札幌白石遊廓

札幌白石遊廓は札幌市白石町字一条から五条迄が一廓成につて居て。札幌駅から東南へ約廿丁、市電は大門前で下車する。賃金は片道六銭。

札幌は全道の行政上の中心地で、道庁があり、鉄道、逓信の各管理局、税務監督局、帝国大学等があり、大日本ビール、帝国製麻、鉄道省等の大工場がある。市街はアメリカ式の明るい様式で、道幅は広く、且つ碁盤の目の様に整然として居る。市街の中央には市を南北に分断した大通りがあつて、黒田清隆や、永山将軍等の銅像がある。帝大附属の植物園と、市の中島公園とは全国的に有名である。明治初年に開設された遊廓で札幌市南五条に薄野遊廓と云ふのが在つた。其れが大正九年に現在の個処へ移転して来たものである。
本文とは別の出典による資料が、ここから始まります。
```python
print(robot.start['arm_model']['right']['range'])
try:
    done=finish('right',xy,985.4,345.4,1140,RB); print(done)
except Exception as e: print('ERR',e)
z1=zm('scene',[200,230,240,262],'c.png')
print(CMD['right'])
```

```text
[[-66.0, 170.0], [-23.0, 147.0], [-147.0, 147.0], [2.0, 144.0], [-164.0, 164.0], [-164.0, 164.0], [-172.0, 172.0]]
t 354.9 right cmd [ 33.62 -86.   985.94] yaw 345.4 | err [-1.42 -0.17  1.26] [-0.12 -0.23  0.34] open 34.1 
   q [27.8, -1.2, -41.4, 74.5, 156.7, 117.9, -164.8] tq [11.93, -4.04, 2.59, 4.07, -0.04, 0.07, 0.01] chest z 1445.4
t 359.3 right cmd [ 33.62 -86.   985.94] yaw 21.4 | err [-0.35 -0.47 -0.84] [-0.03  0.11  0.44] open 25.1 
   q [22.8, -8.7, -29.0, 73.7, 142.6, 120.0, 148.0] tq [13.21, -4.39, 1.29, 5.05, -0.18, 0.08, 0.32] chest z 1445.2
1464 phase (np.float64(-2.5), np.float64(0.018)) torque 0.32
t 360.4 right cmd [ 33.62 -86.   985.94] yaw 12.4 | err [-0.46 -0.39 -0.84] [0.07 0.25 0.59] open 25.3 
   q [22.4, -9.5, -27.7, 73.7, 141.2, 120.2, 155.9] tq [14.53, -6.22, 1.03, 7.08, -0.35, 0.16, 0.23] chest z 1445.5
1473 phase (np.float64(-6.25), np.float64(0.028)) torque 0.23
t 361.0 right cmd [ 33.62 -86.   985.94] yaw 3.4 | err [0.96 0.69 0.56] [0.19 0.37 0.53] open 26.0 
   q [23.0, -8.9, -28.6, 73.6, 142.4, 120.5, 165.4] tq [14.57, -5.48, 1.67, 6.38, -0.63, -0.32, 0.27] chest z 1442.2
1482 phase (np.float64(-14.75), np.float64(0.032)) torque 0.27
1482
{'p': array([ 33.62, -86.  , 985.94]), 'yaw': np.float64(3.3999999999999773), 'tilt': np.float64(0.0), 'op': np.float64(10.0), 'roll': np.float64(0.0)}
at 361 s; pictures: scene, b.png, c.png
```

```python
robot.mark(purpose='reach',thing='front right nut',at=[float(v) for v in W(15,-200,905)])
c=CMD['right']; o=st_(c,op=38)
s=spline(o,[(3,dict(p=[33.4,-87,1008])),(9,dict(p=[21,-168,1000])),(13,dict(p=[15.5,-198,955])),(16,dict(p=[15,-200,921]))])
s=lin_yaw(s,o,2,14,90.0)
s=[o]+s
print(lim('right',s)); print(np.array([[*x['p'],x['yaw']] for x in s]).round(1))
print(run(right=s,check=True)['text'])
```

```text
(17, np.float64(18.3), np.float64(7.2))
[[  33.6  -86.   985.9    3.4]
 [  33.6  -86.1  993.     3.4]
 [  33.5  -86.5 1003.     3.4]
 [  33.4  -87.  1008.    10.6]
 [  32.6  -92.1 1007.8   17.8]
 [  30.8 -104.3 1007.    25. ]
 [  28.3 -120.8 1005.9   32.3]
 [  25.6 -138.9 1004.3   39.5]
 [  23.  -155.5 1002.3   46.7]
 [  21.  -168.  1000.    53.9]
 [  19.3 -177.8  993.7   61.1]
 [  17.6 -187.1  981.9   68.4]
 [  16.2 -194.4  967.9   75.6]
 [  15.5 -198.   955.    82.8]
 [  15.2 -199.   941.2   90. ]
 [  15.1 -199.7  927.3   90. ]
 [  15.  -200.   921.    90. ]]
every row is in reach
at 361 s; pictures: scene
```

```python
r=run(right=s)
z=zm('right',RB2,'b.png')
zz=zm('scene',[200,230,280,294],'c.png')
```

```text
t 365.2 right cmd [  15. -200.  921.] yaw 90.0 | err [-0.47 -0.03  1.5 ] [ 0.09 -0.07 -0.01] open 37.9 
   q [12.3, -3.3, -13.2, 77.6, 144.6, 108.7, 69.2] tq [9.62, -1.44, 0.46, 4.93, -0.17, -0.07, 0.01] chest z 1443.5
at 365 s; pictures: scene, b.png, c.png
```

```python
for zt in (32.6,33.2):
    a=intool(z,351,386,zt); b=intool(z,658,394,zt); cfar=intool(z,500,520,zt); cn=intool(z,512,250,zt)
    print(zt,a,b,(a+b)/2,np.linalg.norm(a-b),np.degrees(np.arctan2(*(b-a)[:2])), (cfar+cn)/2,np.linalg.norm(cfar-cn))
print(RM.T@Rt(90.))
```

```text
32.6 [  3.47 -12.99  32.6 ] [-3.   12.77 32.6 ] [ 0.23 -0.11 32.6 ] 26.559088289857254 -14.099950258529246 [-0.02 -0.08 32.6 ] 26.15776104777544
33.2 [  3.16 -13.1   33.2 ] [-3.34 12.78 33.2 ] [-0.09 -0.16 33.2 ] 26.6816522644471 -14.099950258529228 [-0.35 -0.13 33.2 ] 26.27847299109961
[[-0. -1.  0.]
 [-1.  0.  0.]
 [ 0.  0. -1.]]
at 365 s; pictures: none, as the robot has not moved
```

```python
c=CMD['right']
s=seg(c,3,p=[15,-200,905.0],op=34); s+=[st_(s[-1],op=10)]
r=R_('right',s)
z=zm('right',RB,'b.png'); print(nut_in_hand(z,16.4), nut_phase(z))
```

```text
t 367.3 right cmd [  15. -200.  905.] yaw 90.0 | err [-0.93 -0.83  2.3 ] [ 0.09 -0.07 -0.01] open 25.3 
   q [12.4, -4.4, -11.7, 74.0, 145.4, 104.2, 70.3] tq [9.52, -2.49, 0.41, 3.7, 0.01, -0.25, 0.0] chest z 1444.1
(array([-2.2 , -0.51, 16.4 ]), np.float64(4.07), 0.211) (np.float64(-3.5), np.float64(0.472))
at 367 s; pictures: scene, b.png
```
現在貸座敷は三十一軒あつて、娼妓は二百五十人居るが、北海道の女が最も多い。店は写真制で陰店は張つて無い。娼妓は全部居稼ぎ制で送り込みはやらない。遊興は廻し花制で通し花は取らない。費用は甲が四円二十銭で、乙が三円二十銭、丙は二円五十銭で宵から一泊が出来る但し台の物は付かない。本部屋へは先客順に這入る事に成つて居て増しは取らない。娼楼には、釣月楼、昇月楼、久津和楼、新盛楼、第二新盛楼、玉楼、有明楼、北国楼、高砂楼、天田楼、栄清楼、松島楼、昭和楼、源氏楼、日光楼、志喜島楼、満月楼、喜久川楼、南花楼、栄太楼、一二三楼、富山楼、福井敷、一力楼、丸喜楼、北越楼、岡田楼、宮島楼、大正楼、等がある。